Still, some of my favorite books seem to point to fallacy of reasoning. A Drunkards Walk, Wrong, How We Know What Isn't So, On Bullshit and Everything Is Obvious Once You Know the Answer, are just a few of the books that have inspired me to become a more critical thinker and disregard fears of turning people off of my message. Den of Thieves, The Big Short, and 13 Bankers are some of my favorite books on people who succeed while simultaneously driving their industry into the ground. I read biographies like "I Fatty" about the rise and fall of Roscoe "Fatty" Arbuckle. Somehow his tragedy is more interesting than the mundane existence of a biotech guy destined to live an unexamined life. I'm a devout atheist but I don't care to read the latest books on the subject. It is uninteresting because I don't need any reasoning to help me clear up any thoughts on supernatural beings. I read James Randis Flim Flam and I think it's a book that should be mandatory reading at every college in the U.S. He touches on how people believe and why they fight like hell to believe in things they want to believe in, in spite of the facts. I like Malcolm Gladwell even though, as one reader informed me, is a bit of a Cargo Cult social scientist himself. Nonetheless, he has interesting notions and it makes you think. He led me to The Checklist Manifesto. Imagine the complexity of building a skyscraper or running a busy restaurant. Why is biotech so simple and such a failure? I like reading about old Hollywood. Flapper, I Fatty, Minutes of the Last Meeting, Good Night Sweet Prince, Hollywoods Hellfire Club, were all good. These people also led interesting lives and in the end they grew old and came back down to earth. They were human beings that we held up as people we want to be. In examining their lives we get an idea of who we are. Imperfect human beings who have to get up and go to work.

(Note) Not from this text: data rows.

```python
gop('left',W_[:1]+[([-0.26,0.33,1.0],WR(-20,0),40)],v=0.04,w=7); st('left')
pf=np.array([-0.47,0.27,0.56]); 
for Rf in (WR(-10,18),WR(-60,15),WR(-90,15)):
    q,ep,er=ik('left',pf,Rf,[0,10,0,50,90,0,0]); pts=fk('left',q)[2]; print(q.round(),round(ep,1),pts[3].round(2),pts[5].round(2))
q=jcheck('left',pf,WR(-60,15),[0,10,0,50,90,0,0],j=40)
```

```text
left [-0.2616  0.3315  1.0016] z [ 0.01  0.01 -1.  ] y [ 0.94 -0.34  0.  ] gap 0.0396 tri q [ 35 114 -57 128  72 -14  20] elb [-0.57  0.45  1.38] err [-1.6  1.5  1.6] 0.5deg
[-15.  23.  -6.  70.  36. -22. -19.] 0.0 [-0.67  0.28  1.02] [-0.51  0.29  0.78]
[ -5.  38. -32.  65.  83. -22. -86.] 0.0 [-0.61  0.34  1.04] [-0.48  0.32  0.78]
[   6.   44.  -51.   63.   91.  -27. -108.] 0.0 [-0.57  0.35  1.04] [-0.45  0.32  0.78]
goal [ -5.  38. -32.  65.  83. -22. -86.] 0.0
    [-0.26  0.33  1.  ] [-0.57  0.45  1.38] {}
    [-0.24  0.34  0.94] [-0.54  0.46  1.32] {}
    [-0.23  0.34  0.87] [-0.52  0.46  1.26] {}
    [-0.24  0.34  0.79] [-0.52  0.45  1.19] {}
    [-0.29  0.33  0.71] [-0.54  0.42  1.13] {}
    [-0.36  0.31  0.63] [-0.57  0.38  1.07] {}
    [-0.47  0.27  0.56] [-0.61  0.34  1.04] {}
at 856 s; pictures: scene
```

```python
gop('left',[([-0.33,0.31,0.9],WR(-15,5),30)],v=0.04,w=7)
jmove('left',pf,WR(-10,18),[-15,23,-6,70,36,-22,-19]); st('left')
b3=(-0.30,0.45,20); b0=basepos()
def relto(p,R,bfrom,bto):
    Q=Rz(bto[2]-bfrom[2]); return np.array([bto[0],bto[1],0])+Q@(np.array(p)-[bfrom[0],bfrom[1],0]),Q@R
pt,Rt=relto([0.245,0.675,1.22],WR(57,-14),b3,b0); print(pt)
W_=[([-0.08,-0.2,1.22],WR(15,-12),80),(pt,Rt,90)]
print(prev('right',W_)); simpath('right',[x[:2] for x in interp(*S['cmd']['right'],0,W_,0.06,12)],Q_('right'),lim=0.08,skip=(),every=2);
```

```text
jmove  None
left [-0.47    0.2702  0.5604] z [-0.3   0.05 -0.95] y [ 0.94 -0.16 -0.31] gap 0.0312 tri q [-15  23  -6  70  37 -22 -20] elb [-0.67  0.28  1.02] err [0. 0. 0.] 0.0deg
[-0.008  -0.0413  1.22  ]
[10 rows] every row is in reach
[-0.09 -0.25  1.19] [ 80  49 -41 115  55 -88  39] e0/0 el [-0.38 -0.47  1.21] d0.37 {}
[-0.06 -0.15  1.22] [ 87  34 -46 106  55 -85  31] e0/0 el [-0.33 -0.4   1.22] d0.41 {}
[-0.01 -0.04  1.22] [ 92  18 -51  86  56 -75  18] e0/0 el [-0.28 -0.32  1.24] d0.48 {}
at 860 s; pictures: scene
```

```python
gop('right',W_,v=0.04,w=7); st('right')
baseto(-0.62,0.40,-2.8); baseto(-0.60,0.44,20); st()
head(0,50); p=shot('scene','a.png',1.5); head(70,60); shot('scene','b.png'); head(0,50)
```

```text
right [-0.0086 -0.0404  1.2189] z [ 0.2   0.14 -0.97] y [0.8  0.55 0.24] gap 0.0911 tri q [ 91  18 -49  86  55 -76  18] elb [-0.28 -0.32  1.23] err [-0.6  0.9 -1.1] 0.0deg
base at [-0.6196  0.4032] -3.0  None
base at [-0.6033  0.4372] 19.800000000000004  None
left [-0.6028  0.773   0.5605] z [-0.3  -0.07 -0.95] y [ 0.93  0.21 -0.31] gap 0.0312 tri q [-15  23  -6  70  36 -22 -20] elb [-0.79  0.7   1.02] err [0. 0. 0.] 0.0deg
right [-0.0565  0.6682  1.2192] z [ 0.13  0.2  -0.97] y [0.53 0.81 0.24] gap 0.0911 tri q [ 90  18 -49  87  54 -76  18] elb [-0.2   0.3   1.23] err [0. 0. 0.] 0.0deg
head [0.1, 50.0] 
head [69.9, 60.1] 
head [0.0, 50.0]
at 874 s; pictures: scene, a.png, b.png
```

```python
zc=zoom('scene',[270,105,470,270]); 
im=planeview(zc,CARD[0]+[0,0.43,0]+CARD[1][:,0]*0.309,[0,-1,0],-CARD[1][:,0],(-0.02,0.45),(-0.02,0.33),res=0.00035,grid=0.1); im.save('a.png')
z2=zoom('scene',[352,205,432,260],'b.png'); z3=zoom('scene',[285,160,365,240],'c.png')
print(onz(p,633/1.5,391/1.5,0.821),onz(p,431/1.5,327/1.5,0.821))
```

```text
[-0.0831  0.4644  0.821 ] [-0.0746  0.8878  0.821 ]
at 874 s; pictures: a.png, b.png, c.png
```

It's clear that I don't read much fiction. Just what I read in the science journals. Wa wa wah! Debbie Downer. What Fairbanks had to say about books is very true. They inspire us and give us thoughts that we wouldn't have on our own. That is what eats at me with modern day science. There are too many intuitive thoughts that need to be proven. Upon examination you find out that those thoughts were too simple. That is when my mind starts to search for explanations. That is also the time I'm sent back into the lab to get the data to fit the preconceived notions. The narratives of the scientists that I've worked for was fiction. Reality is so much more interesting. Without coming to an understanding of the human mind and why we believe such nonsense, why so many people get away with bullshit and rise to the top is hard to fathom. If it's hard to fathom, I'm right there, ready to take notes.

The world is full of diversions that are known to be fiction. Movies, sit coms, and books. Other things are bullshit passed off as reality such as John Edward talking to dead people. I don't mind it because I can avoid it if I don't find it amusing. What I mind is the Flim Flam that has seeped into the world where I go to get away from fiction. I want my reality to be challenging. I want to struggle to understand until one day it all hits me like a ton of bricks and I'm blown away by the amazing world that I live in. I'm not just a negative guy. I'm truly interested in this world and how it works.


2 comments:

Ozymandius said...

Thanks for your insights. Guess I'm on a similar wavelength. Can't write it down like you do though. Well done.

Ozymandius said...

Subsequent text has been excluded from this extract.